Witz über Haarausfall: Betroffene versteht Ohrfeige auf Oscar-Bühne
Als Mediatorin und hauptberufliche Krisen- und Kommunikationsmanagerin hat Barbara Hörndler für Ohrfeigen und gewalttätige Wutausbrüche keine Sympathie übrig. Doch für die Aktion des Hollywood-Stars Will Smith, der Sonntagnacht auf der Oscar-Bühne in Los Angeles den Komiker Chris Rock ohrfeigte, weil dieser über seine kahlköpfige Frau witzelte, zeigt die Niederösterreicherin durchaus Verständnis.
„Gewalt ist keine Lösung, aber Witze über die Frisur von Frauen gehen ebenfalls gar nicht. Manche Frisur sucht sich frau nicht aus. So wie ich und Jada Pinkett Smith mit der Autoimmunerkrankung #alopeciauniversalis“, schrieb Hörndler auf Facebook.

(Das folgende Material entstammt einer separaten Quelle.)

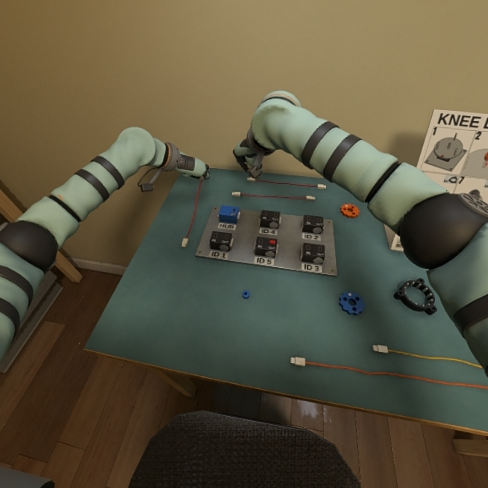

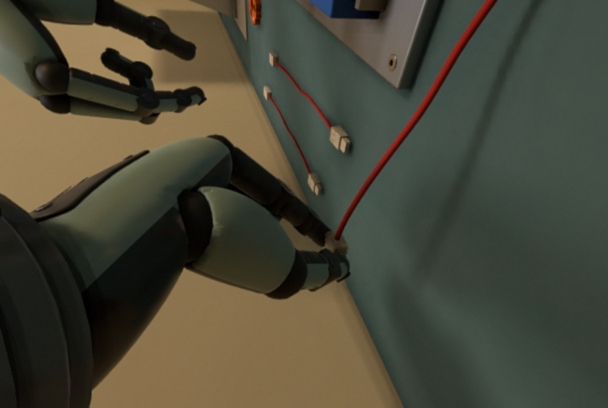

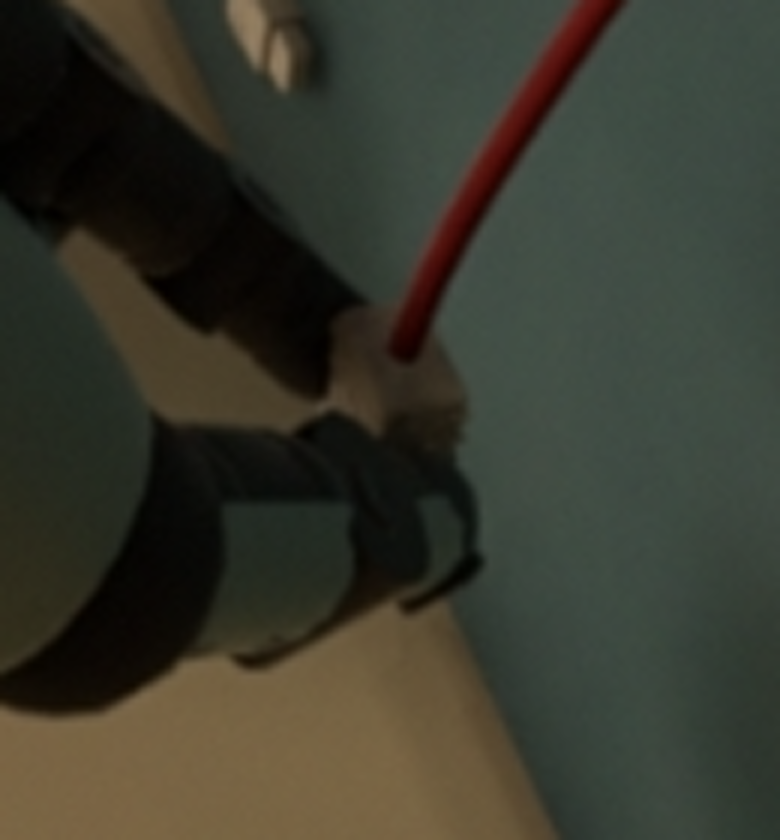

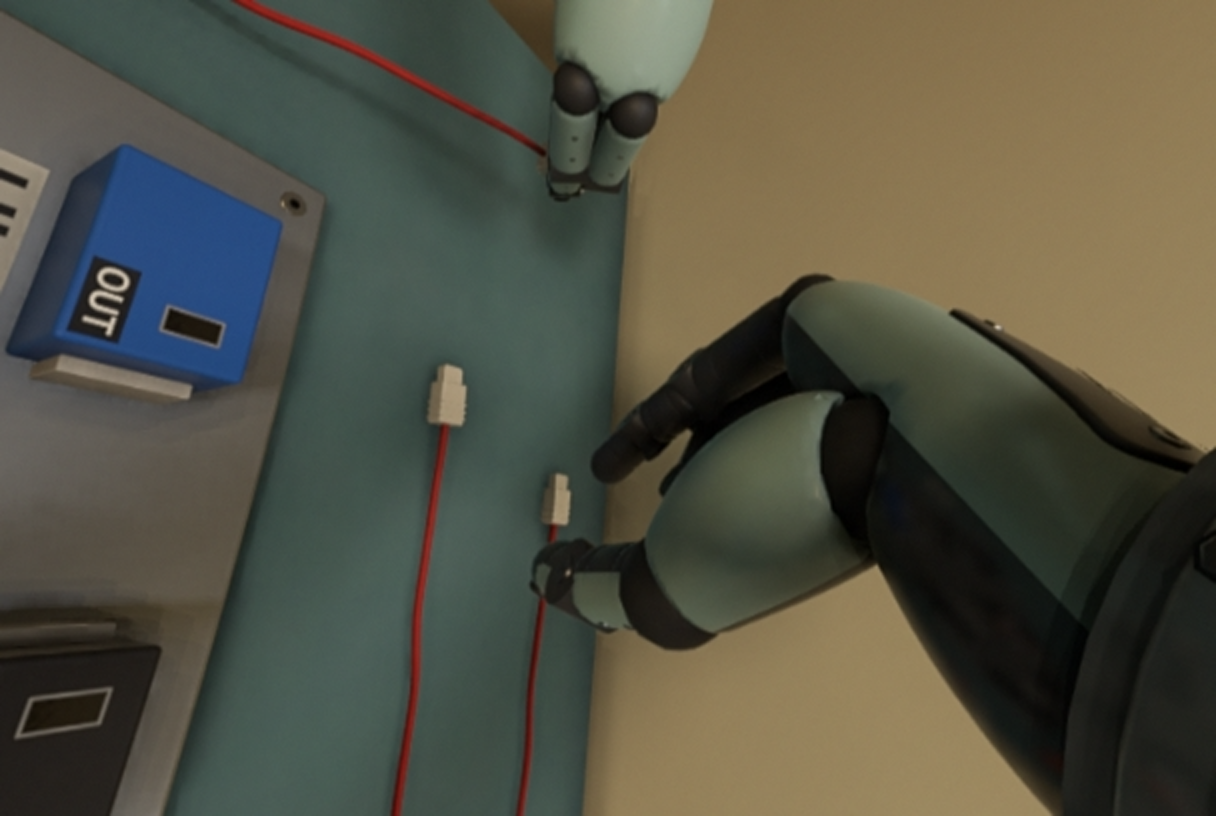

Fünf Jahre ist es her, dass sie durch die Autoimmunreaktion „Alopecia areata“ büschelweise ihre blonden Haare verlor. Jada Pinkett Smith durchlebte dasselbe Schicksal. Zuerst massiv geschockt und dann mit professioneller Hilfe psychisch gefestigt, entschied sich Hörndler, so wie die Schauspielerin, gegen Perücken und für ein kahles Haupt.
Stich ins Herz
„Es gehört eine ordentliche Portion Mut dazu, wenn eine Frau zu ihrer ‚Nicht-Haar-Frisur‘ steht und keine Perücke trägt“, schrieb Hörndler. Ihr kahler Kopf sei zwar nur selten ein Thema, „dennoch kenne ich die Blicke, Kommentare und Witze nur zu gut. Meistens perlen sie an mir ab, oft lache ich bei den Witzen mit, weil es ja auch wichtig ist, dass man über sich selbst lachen kann. Aber in Wirklichkeit ist es ein Stich mitten ins Herz. Eine Grenzverletzung, auf die ich nicht immer angemessen reagieren kann“, gab Hördler ihren Facebook-Freunden Einblick in ihr Inneres.
In solchen Momenten wünsche sie jeder Frau einen Menschen an ihrer Seite, der wie Will Smith die emotionale Verletzung erkenne und für (s)eine Frau aufstehe und sie beschützt. „Es muss ja keine Watschn sein“, schrieb die Mostviertlerin noch.
„Als ich am Montag diese Aktion von Will Smith mitbekommen habe, war ich sowohl von meiner persönlichen, als auch von meiner beruflichen Seite her emotional völlig gepackt“, erzählt die 40-jährige Unternehmerin aus Waidhofen/Ybbs über ihre Betroffenheit.
Spontanaktion
Gerade der Umgang mit verbaler Gewalt gegen Menschen außerhalb der Norm sei ein gerne unterdrücktes Thema in unserer Gesellschaft, empfindet Hörndler. Den Kommentar habe sie dann spontan abgesetzt, die vielen Likes und Kommentare darauf freuen sie. Dass das Thema just auf der Oscar-Bühne der US-Traumfabrik eskalierte, erinnere sie auch an den Start der „Me Too“-Debatte.
Der heimtückische Haarausfall namens „Alopecia areata“ beschäftigt Barbara Hörndler laufend. Grundsätzlich gelte die Erkrankung als unheilbar, erklärt sie. Bei manchen Patienten setze der Haarwuchs wieder ein, vor dem neuerlichen Ausfall sei man aber nie gefeit. In den USA wird mit Immunsuppressiva behandelt. Dabei bestehe das große Risiko, dass der Immunschutz generell geschwächt wird. „Ich hatte eine schwere Corona-Erkrankung, da war ich froh, dass ich mein Immunsystem zuvor nicht noch zusätzlich geschwächt hatte“, erinnert sich Hörndler an dramatische Wochen im Jahr 2020.